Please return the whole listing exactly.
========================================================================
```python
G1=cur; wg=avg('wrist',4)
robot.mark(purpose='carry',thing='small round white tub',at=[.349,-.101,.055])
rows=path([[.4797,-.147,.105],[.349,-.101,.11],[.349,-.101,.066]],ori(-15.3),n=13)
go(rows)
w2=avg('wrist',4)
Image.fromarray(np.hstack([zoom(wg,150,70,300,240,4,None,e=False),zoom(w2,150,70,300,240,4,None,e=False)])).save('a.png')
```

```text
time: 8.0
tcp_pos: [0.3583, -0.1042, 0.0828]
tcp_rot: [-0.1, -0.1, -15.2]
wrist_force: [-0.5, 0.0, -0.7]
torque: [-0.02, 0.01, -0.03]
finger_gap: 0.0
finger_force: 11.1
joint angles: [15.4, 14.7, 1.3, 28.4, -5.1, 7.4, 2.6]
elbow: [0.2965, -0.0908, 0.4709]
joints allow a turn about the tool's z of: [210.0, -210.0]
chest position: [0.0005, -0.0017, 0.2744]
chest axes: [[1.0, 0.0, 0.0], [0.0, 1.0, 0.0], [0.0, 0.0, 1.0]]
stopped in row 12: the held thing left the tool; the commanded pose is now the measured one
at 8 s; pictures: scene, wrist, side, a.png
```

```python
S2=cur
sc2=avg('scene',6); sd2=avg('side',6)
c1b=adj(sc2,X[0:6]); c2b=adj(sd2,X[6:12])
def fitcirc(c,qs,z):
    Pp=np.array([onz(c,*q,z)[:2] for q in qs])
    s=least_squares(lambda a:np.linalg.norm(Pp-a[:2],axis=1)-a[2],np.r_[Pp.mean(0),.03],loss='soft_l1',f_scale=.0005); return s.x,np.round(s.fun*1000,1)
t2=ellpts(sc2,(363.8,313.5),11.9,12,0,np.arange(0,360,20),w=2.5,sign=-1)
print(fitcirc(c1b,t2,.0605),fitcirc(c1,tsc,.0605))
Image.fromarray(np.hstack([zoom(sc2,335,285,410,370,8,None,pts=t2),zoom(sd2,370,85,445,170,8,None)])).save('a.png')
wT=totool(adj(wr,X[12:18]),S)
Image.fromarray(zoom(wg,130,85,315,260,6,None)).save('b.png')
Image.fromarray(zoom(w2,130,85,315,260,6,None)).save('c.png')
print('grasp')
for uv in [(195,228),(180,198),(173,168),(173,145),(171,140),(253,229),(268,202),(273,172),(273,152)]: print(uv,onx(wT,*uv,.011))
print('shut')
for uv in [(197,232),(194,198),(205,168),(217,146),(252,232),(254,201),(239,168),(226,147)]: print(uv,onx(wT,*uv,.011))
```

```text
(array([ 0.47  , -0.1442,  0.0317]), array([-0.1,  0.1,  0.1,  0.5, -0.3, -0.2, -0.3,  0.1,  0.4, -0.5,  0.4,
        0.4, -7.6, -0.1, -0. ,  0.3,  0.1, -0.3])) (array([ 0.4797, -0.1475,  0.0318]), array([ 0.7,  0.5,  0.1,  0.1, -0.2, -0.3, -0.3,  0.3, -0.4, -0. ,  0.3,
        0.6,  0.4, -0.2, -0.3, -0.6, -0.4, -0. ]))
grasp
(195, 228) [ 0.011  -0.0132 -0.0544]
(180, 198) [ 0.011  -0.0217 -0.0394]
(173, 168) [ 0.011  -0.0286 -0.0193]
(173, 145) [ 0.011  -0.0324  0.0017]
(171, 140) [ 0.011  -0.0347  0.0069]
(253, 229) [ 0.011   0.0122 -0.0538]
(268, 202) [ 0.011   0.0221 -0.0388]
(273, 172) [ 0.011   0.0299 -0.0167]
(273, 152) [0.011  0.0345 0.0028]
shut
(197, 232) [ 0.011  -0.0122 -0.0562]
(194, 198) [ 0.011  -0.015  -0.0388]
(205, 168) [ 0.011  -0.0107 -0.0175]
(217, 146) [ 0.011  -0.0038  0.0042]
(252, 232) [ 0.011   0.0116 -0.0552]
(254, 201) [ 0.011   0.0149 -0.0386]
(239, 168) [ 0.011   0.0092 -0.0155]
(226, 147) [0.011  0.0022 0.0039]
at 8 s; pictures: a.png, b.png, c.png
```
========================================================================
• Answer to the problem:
```python
G1=cur; wg=avg('wrist',4)
robot.mark(purpose='carry',thing='small round white tub',at=[.349,-.101,.055])
rows=path([[.4797,-.147,.105],[.349,-.101,.11],[.349,-.101,.066]],ori(-15.3),n=13)
go(rows)
w2=avg('wrist',4)
Image.fromarray(np.hstack([zoom(wg,150,70,300,240,4,None,e=False),zoom(w2,150,70,300,240,4,None,e=False)])).save('a.png')
```

```text
time: 8.0
tcp_pos: [0.3583, -0.1042, 0.0828]
tcp_rot: [-0.1, -0.1, -15.2]
wrist_force: [-0.5, 0.0, -0.7]
torque: [-0.02, 0.01, -0.03]
finger_gap: 0.0
finger_force: 11.1
joint angles: [15.4, 14.7, 1.3, 28.4, -5.1, 7.4, 2.6]
elbow: [0.2965, -0.0908, 0.4709]
joints allow a turn about the tool's z of: [210.0, -210.0]
chest position: [0.0005, -0.0017, 0.2744]
chest axes: [[1.0, 0.0, 0.0], [0.0, 1.0, 0.0], [0.0, 0.0, 1.0]]
stopped in row 12: the held thing left the tool; the commanded pose is now the measured one
at 8 s; pictures: scene, wrist, side, a.png
```

```python
S2=cur
sc2=avg('scene',6); sd2=avg('side',6)
c1b=adj(sc2,X[0:6]); c2b=adj(sd2,X[6:12])
def fitcirc(c,qs,z):
    Pp=np.array([onz(c,*q,z)[:2] for q in qs])
    s=least_squares(lambda a:np.linalg.norm(Pp-a[:2],axis=1)-a[2],np.r_[Pp.mean(0),.03],loss='soft_l1',f_scale=.0005); return s.x,np.round(s.fun*1000,1)
t2=ellpts(sc2,(363.8,313.5),11.9,12,0,np.arange(0,360,20),w=2.5,sign=-1)
print(fitcirc(c1b,t2,.0605),fitcirc(c1,tsc,.0605))
Image.fromarray(np.hstack([zoom(sc2,335,285,410,370,8,None,pts=t2),zoom(sd2,370,85,445,170,8,None)])).save('a.png')
wT=totool(adj(wr,X[12:18]),S)
Image.fromarray(zoom(wg,130,85,315,260,6,None)).save('b.png')
Image.fromarray(zoom(w2,130,85,315,260,6,None)).save('c.png')
print('grasp')
for uv in [(195,228),(180,198),(173,168),(173,145),(171,140),(253,229),(268,202),(273,172),(273,152)]: print(uv,onx(wT,*uv,.011))
print('shut')
for uv in [(197,232),(194,198),(205,168),(217,146),(252,232),(254,201),(239,168),(226,147)]: print(uv,onx(wT,*uv,.011))
```

```text
(array([ 0.47  , -0.1442,  0.0317]), array([-0.1,  0.1,  0.1,  0.5, -0.3, -0.2, -0.3,  0.1,  0.4, -0.5,  0.4,
        0.4, -7.6, -0.1, -0. ,  0.3,  0.1, -0.3])) (array([ 0.4797, -0.1475,  0.0318]), array([ 0.7,  0.5,  0.1,  0.1, -0.2, -0.3, -0.3,  0.3, -0.4, -0. ,  0.3,
        0.6,  0.4, -0.2, -0.3, -0.6, -0.4, -0. ]))
grasp
(195, 228) [ 0.011  -0.0132 -0.0544]
(180, 198) [ 0.011  -0.0217 -0.0394]
(173, 168) [ 0.011  -0.0286 -0.0193]
(173, 145) [ 0.011  -0.0324  0.0017]
(171, 140) [ 0.011  -0.0347  0.0069]
(253, 229) [ 0.011   0.0122 -0.0538]
(268, 202) [ 0.011   0.0221 -0.0388]
(273, 172) [ 0.011   0.0299 -0.0167]
(273, 152) [0.011  0.0345 0.0028]
shut
(197, 232) [ 0.011  -0.0122 -0.0562]
(194, 198) [ 0.011  -0.015  -0.0388]
(205, 168) [ 0.011  -0.0107 -0.0175]
(217, 146) [ 0.011  -0.0038  0.0042]
(252, 232) [ 0.011   0.0116 -0.0552]
(254, 201) [ 0.011   0.0149 -0.0386]
(239, 168) [ 0.011   0.0092 -0.0155]
(226, 147) [0.011  0.0022 0.0039]
at 8 s; pictures: a.png, b.png, c.png
```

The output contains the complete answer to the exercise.